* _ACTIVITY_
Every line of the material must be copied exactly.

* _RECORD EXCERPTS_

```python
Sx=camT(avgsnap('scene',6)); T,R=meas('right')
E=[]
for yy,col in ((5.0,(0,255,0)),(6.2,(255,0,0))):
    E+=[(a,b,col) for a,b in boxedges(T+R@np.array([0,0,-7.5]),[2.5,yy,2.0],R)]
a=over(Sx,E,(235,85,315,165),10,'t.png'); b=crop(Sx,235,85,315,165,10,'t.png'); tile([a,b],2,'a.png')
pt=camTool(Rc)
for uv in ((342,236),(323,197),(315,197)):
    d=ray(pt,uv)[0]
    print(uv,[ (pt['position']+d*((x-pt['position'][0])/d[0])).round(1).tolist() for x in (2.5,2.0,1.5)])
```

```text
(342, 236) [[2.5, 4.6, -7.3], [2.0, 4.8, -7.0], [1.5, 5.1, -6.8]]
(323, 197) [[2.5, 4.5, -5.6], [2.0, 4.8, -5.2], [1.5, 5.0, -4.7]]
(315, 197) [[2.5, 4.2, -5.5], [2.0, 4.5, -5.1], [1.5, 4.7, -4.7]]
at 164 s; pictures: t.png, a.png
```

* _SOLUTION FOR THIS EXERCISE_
```python
Sx=camT(avgsnap('scene',6)); T,R=meas('right')
E=[]
for yy,col in ((5.0,(0,255,0)),(6.2,(255,0,0))):
    E+=[(a,b,col) for a,b in boxedges(T+R@np.array([0,0,-7.5]),[2.5,yy,2.0],R)]
a=over(Sx,E,(235,85,315,165),10,'t.png'); b=crop(Sx,235,85,315,165,10,'t.png'); tile([a,b],2,'a.png')
pt=camTool(Rc)
for uv in ((342,236),(323,197),(315,197)):
    d=ray(pt,uv)[0]
    print(uv,[ (pt['position']+d*((x-pt['position'][0])/d[0])).round(1).tolist() for x in (2.5,2.0,1.5)])
```

```text
(342, 236) [[2.5, 4.6, -7.3], [2.0, 4.8, -7.0], [1.5, 5.1, -6.8]]
(323, 197) [[2.5, 4.5, -5.6], [2.0, 4.8, -5.2], [1.5, 5.0, -4.7]]
(315, 197) [[2.5, 4.2, -5.5], [2.0, 4.5, -5.1], [1.5, 4.7, -4.7]]
at 164 s; pictures: t.png, a.png
```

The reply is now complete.